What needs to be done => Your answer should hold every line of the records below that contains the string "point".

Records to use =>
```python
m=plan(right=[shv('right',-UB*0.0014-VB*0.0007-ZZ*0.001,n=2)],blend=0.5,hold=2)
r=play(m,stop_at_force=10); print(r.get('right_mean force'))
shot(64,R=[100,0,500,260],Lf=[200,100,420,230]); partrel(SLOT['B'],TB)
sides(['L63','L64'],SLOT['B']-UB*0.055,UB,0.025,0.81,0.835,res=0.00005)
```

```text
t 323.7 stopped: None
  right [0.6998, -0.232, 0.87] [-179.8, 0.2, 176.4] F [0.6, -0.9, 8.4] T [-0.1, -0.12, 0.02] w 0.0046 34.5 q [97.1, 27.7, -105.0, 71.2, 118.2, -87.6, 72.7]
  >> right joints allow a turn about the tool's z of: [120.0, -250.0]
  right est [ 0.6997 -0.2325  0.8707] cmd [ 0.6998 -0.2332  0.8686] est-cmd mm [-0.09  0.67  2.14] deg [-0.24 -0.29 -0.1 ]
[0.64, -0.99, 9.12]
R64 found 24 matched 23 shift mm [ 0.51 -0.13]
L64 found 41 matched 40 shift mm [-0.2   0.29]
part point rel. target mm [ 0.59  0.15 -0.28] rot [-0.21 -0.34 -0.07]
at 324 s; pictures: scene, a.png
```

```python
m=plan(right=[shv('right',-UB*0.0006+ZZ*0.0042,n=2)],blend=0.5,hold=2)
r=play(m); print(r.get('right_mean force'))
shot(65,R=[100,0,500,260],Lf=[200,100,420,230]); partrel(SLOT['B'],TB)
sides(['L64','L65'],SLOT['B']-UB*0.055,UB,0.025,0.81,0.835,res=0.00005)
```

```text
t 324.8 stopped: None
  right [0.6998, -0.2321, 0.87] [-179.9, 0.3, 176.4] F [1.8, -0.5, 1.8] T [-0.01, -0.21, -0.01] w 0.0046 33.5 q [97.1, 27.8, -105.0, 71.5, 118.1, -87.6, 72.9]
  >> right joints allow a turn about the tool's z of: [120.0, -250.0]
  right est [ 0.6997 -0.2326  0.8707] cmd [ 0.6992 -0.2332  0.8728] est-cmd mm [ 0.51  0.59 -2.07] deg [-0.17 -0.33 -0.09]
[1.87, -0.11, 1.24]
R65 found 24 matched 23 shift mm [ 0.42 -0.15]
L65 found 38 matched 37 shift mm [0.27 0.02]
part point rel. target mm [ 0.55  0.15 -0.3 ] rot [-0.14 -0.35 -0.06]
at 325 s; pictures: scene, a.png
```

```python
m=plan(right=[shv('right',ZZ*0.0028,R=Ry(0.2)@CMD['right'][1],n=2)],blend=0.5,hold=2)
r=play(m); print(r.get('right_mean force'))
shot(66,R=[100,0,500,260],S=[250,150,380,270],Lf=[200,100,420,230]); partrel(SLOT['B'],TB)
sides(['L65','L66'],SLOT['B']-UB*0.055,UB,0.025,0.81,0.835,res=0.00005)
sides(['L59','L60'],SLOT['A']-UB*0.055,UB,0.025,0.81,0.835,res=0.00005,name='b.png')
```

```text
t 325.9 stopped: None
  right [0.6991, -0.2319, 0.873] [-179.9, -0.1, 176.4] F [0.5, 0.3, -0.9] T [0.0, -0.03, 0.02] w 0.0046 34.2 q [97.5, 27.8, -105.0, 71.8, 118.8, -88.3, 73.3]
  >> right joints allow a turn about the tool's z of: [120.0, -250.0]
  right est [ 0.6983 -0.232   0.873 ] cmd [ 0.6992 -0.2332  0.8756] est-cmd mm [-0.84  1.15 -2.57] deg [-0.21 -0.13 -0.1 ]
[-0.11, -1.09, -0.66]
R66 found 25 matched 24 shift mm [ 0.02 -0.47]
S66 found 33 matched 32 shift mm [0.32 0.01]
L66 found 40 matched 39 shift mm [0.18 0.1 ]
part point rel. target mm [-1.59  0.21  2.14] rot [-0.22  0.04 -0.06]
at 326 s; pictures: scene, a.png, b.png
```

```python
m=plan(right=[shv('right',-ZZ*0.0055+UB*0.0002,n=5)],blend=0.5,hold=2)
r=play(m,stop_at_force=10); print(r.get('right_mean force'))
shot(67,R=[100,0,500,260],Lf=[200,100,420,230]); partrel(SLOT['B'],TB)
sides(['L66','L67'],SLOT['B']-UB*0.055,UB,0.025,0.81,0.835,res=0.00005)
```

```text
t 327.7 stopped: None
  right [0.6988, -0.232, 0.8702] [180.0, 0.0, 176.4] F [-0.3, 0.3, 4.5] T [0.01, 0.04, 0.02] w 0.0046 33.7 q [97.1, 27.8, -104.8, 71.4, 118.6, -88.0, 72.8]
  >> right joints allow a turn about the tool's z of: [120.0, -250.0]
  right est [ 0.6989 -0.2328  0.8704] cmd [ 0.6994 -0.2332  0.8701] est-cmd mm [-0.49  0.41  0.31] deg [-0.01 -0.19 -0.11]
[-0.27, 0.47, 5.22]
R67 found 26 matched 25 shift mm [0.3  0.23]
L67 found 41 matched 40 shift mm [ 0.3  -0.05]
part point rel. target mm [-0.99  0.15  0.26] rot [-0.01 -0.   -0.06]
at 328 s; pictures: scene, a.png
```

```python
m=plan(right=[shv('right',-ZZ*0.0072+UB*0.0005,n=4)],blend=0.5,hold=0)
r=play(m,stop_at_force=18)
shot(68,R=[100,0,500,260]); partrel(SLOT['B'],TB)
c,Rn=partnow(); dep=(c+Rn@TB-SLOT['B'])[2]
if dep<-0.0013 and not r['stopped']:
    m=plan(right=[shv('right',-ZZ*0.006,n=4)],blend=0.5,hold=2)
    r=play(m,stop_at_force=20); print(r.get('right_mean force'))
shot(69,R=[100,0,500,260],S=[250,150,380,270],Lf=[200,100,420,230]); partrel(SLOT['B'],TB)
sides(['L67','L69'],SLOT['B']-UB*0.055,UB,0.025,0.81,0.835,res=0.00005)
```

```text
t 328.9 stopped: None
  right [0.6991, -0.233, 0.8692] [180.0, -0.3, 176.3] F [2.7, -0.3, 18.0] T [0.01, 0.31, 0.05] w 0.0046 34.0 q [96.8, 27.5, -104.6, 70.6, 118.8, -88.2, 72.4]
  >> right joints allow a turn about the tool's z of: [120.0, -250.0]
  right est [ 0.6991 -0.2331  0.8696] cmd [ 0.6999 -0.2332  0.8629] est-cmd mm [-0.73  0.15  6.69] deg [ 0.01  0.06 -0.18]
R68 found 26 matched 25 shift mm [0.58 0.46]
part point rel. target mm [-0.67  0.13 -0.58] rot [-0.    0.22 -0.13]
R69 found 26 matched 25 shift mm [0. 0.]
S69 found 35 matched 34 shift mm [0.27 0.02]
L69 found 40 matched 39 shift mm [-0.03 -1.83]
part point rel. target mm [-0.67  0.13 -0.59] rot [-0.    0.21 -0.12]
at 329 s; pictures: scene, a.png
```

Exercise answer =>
part point rel. target mm [ 0.59  0.15 -0.28] rot [-0.21 -0.34 -0.07]
part point rel. target mm [ 0.55  0.15 -0.3 ] rot [-0.14 -0.35 -0.06]
part point rel. target mm [-1.59  0.21  2.14] rot [-0.22  0.04 -0.06]
part point rel. target mm [-0.99  0.15  0.26] rot [-0.01 -0.   -0.06]
part point rel. target mm [-0.67  0.13 -0.58] rot [-0.    0.22 -0.13]
part point rel. target mm [-0.67  0.13 -0.59] rot [-0.    0.21 -0.12]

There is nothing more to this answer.